While Shell PLC did trim its quarterly share buyback to $3 billion from $3.5 billion. It is poised to redirect the $500 million balance towards the balance sheet and partly offset an unexpected 5% increase in the dividend. HSBC expects the buyback to revert to $3.5 billion in the first quarter of 2027.
Shell PLC (NYSE:SHEL) is a global integrated energy company that operates across the entire oil and gas value chain, from finding and extracting crude oil to refining it into everyday products and distributing them to consumers.

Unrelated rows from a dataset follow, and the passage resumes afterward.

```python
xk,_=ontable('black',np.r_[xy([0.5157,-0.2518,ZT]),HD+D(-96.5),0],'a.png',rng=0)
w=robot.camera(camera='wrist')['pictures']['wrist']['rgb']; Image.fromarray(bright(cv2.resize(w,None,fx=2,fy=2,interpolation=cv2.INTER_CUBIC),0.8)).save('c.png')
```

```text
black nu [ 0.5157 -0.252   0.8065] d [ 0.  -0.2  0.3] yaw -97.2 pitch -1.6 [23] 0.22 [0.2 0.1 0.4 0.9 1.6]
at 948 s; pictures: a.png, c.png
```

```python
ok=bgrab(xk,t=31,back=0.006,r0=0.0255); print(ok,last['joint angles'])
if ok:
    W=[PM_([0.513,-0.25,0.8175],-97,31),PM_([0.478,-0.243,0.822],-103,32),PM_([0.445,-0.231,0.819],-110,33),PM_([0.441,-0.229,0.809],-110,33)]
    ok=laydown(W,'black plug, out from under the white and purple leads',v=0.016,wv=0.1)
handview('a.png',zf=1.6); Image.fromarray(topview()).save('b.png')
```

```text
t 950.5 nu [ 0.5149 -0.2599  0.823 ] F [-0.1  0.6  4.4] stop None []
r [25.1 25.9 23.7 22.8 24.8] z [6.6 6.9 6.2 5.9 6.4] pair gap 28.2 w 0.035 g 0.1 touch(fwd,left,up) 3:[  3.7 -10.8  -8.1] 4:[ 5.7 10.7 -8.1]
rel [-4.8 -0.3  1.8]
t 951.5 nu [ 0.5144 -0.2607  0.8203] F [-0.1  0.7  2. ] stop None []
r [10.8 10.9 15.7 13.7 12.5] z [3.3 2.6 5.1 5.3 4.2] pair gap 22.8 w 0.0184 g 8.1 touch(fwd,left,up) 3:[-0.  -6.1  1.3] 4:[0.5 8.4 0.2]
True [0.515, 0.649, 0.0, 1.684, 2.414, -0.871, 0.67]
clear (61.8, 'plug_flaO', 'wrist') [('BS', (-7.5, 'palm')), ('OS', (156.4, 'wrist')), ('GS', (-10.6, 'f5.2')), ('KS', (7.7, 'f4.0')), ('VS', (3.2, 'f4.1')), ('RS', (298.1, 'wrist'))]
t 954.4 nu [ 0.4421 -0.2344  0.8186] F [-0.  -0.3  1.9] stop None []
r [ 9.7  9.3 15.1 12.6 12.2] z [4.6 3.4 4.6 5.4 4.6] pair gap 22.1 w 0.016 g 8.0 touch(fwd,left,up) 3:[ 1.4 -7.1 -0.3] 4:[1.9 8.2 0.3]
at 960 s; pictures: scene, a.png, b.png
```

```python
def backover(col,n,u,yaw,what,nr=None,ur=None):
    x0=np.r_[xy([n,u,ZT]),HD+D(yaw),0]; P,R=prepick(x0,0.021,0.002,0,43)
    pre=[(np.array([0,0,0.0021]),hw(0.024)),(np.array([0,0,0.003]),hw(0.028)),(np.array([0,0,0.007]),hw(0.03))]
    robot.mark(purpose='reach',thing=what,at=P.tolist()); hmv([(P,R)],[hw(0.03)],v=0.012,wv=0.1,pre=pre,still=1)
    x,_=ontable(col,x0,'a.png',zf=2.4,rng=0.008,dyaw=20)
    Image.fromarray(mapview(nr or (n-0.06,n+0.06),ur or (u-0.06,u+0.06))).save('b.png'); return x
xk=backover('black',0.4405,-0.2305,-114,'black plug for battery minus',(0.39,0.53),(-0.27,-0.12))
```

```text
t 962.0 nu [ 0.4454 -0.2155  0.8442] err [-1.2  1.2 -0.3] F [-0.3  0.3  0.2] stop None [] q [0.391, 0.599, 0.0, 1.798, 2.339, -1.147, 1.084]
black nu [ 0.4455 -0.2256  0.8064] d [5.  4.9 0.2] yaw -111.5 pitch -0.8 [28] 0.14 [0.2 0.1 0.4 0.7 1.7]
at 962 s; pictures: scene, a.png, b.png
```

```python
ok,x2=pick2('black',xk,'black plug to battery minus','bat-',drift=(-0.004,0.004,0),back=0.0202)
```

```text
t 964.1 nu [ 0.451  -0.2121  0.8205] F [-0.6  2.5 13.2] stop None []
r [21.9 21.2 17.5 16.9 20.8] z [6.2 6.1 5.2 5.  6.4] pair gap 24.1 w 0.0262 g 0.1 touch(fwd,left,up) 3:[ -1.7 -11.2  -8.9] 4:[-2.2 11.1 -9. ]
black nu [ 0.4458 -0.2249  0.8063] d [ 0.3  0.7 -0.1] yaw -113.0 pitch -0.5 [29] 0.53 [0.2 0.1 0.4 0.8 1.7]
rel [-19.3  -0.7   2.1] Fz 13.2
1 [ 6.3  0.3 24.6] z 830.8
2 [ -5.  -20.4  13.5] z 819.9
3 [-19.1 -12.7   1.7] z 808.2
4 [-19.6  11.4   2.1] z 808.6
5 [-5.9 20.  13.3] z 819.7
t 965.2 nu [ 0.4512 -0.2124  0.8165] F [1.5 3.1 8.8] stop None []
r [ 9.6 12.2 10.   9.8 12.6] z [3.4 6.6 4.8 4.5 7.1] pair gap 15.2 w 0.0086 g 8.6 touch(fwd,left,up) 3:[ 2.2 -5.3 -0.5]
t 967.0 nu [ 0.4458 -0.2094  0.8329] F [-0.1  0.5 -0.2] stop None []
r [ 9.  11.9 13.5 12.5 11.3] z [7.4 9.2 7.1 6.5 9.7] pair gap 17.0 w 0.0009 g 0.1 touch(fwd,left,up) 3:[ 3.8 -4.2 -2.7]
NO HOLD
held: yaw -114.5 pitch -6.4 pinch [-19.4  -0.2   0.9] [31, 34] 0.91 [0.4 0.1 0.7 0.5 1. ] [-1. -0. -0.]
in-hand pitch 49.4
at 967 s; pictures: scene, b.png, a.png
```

1. Devon Energy Corporation (NYSE:DVN)
Stock Upside Potential: 28.59%
Year to Date Gain: 24.69%
Number of Hedge Fund Holders: 58
Devon Energy Corporation (NYSE:DVN) is one of the best oil stocks to buy now amid the US-Iran Conflict. On May 21, Devon Energy Corporation (NYSE:DVN) completed the acquisition of 16,300 net undeveloped acres through a U.S. government federal lease sale in the core of the Delaware Basin in Lea and Eddy Counties.
The $2.6 billion sale is poised to bolster the company’s Delaware Basin positions and further extend inventory life. Devon Energy Corporation is to fund the acquisition with cash on hand while maintaining a strong credit profile.
The deal will add 400 net locations, normalized to 2-mile laterals, with strong well economics expected. The new position will also result in high net revenue interest, given that Federal leases carry 87.5% net revenue interest with 19-year terms across all depths.
The acquisition comes on the heels of the company announcing a series of capital return actions following the completion of all stock mergers with Coterra Energy. The board has already approved an $8 billion share repurchase representing 15% of the current market capitalization. It has also approved a $ 0.320-per-share dividend, a 33% quarter-over-quarter increase.
Devon Energy Corporation (NYSE:DVN) is an independent oil and gas company that explores for, develops, and produces crude oil, natural gas, and natural gas liquids. Operating entirely within the United States, its primary assets are concentrated in major resource basins, with a significant footprint in the prolific Delaware Basin.